While inflicting misery on Myanmar’s ordinary citizens, Western sanctions have left the ruling military elites relatively unscathed, giving the junta little incentive to loosen its political grip. The primary beneficiary has been China, which has been allowed to expand its foothold in a country that it values as a strategic gateway to the Indian Ocean and an important source of natural resources.
This development has amplified regional security challenges. For example, Chinese military personnel are now helping to build a listening post on Myanmar’s Great Coco Island, which lies just north of India’s Andaman and Nicobar Islands, the home to the Indian military’s only tri-service command.
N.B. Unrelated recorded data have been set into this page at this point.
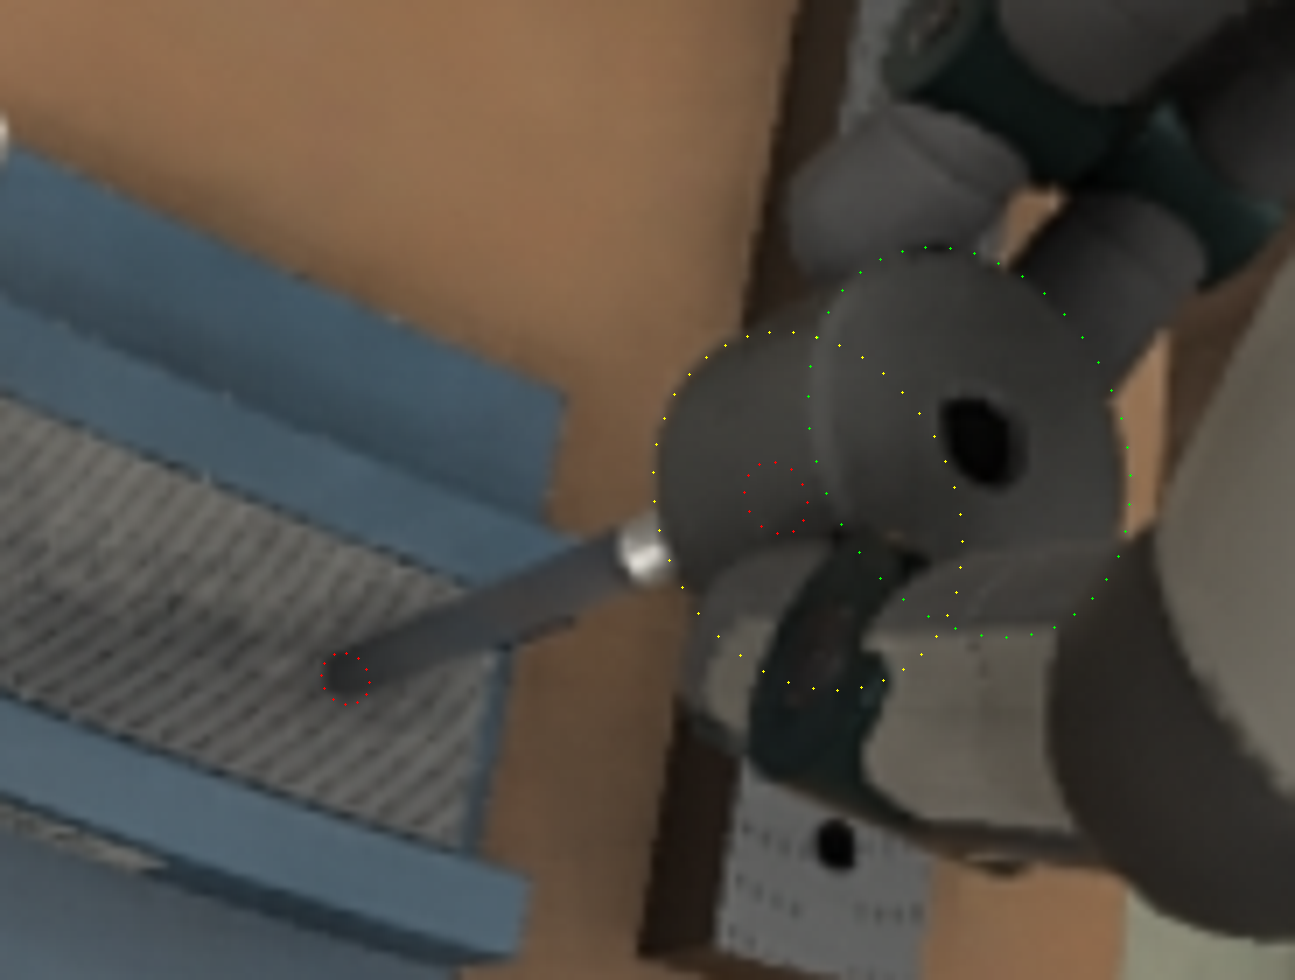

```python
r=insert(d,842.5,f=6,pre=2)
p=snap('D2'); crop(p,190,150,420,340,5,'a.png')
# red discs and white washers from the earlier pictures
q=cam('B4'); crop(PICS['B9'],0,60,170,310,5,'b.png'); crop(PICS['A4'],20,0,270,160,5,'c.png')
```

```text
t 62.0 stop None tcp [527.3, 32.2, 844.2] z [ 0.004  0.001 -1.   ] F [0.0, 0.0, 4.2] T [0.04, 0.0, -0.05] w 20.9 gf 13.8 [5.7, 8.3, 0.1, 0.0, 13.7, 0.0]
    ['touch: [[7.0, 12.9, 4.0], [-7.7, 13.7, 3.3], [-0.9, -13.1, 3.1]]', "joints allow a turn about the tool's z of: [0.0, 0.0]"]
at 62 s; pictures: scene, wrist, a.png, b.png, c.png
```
Once operational, this new spy station is likely to assist China’s maritime surveillance of India, including by monitoring nuclear submarine movements and tracking tests of missiles that often splash down in the Bay of Bengal.
In a way, history is repeating itself. Starting in the late 1980s, previous US-led sanctions paved the way for China to become Myanmar’s dominant trading partner and investor. That sanctions regime lasted until 2012, when Barack Obama heralded a new US policy and became the first US president to visit Myanmar. In 2015, Myanmar elected its first civilian-led government, ending decades of military dictatorship.
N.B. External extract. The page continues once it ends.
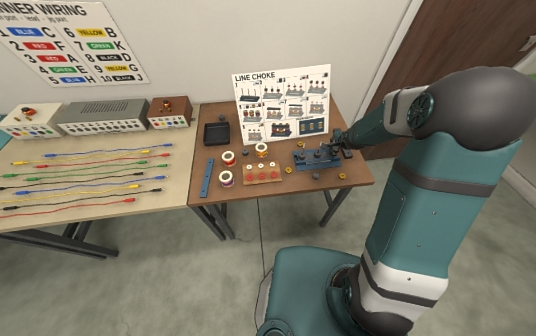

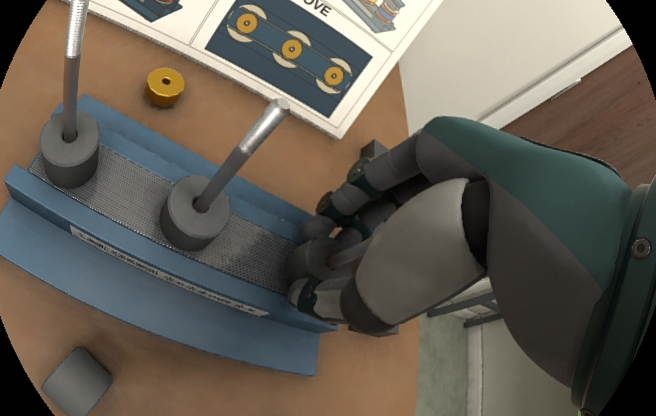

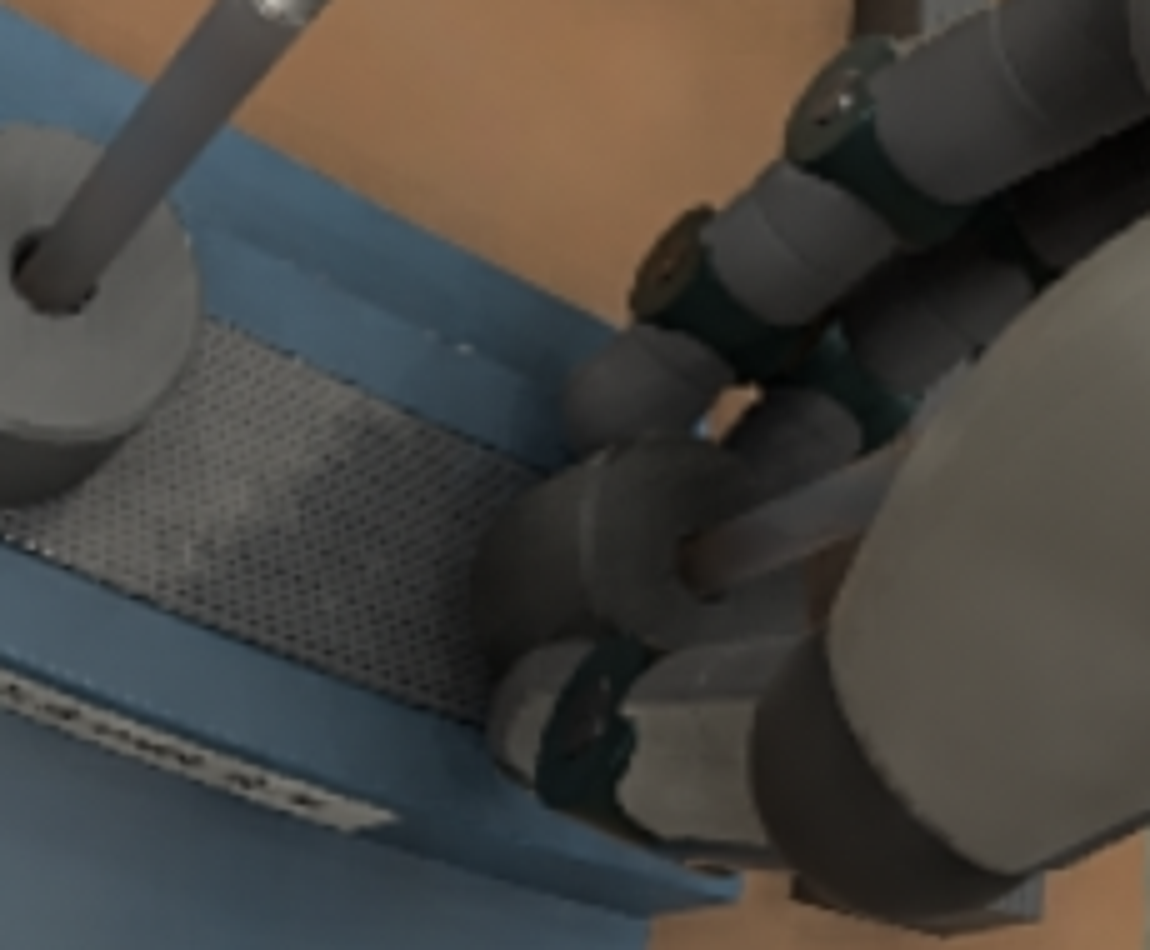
In February 2021, however, the military staged a coup and detained civilian leaders such as Aung San Suu Kyi, prompting the Biden administration to reimpose wide-ranging sanctions. Importantly, this reversal of Myanmar’s democratic project was precipitated by earlier targeted US measures against the military leadership — including the commander-in-chief, Min Aung Hlaing — for rampant human-rights abuses against Rohingya Muslims that forced most to flee to Bangladesh.
After former US president Donald Trump’s administration slapped sanctions on Hlaing and other top commanders in July 2019, the generals lost any incentive to sustain Myanmar’s democratization. A year and a half later, they toppled the civilian government, after denouncing the results of the November 2020 national election as fraudulent.
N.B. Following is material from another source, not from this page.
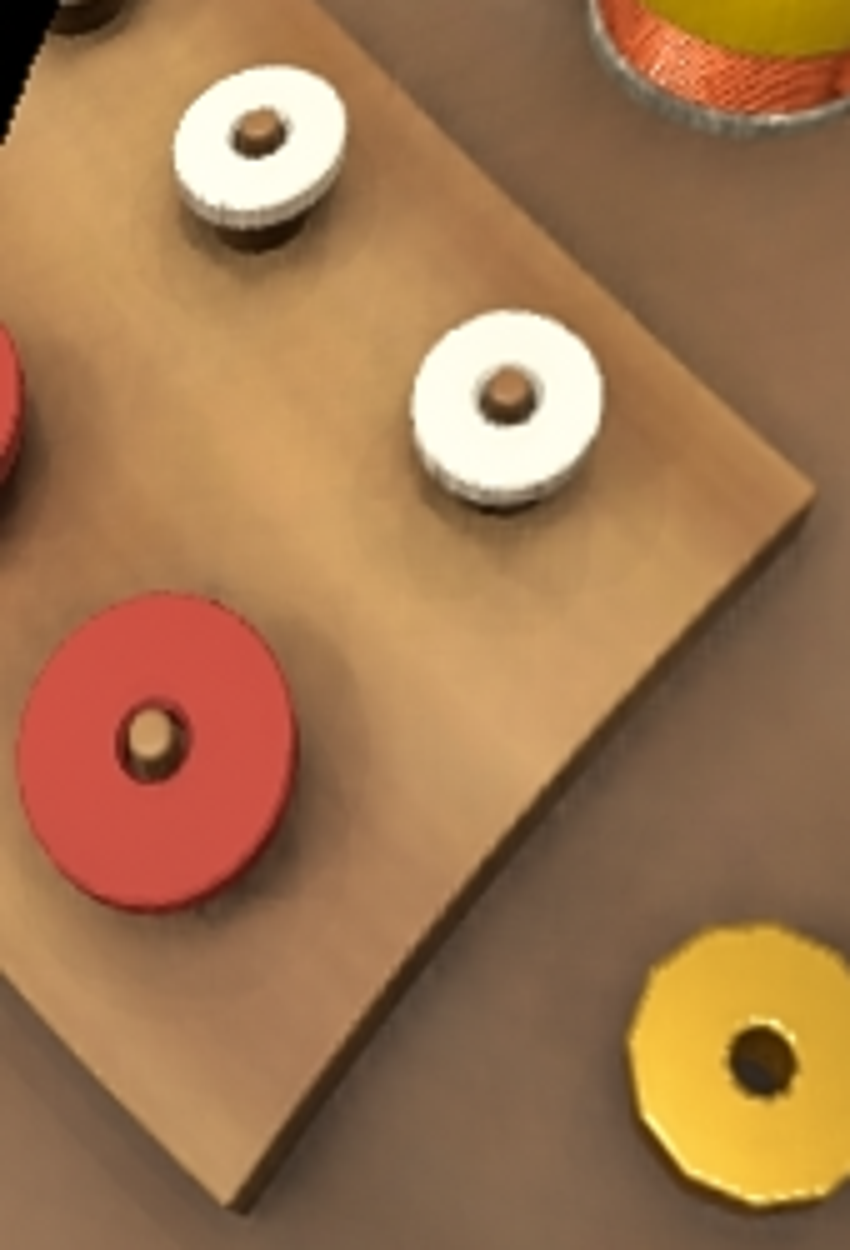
The lesson for Western policymakers should be clear. Individually sanctioning foreign officials — which is essentially a symbolic gesture — can seriously hamper US diplomacy and cause unintended consequences. Indeed, China continues to rebuff the Biden administration’s requests for direct military talks as a means of protesting US sanctions on General Li Shangfu (李尚福), who became China’s national defense minister in March.
The US’ longstanding lack of ties with Myanmar’s nationalist military — the only functioning institution in a culturally and ethnically diverse society — has been an enduring weakness of its policy toward the country. Owing to this limitation, Aung San Suu Kyi achieved the status of a virtual saint in the Western imagination, only for the feted Nobel Peace Prize winner’s reputation to fall precipitously after she defended her country’s Rohingya policy against accusations of genocide.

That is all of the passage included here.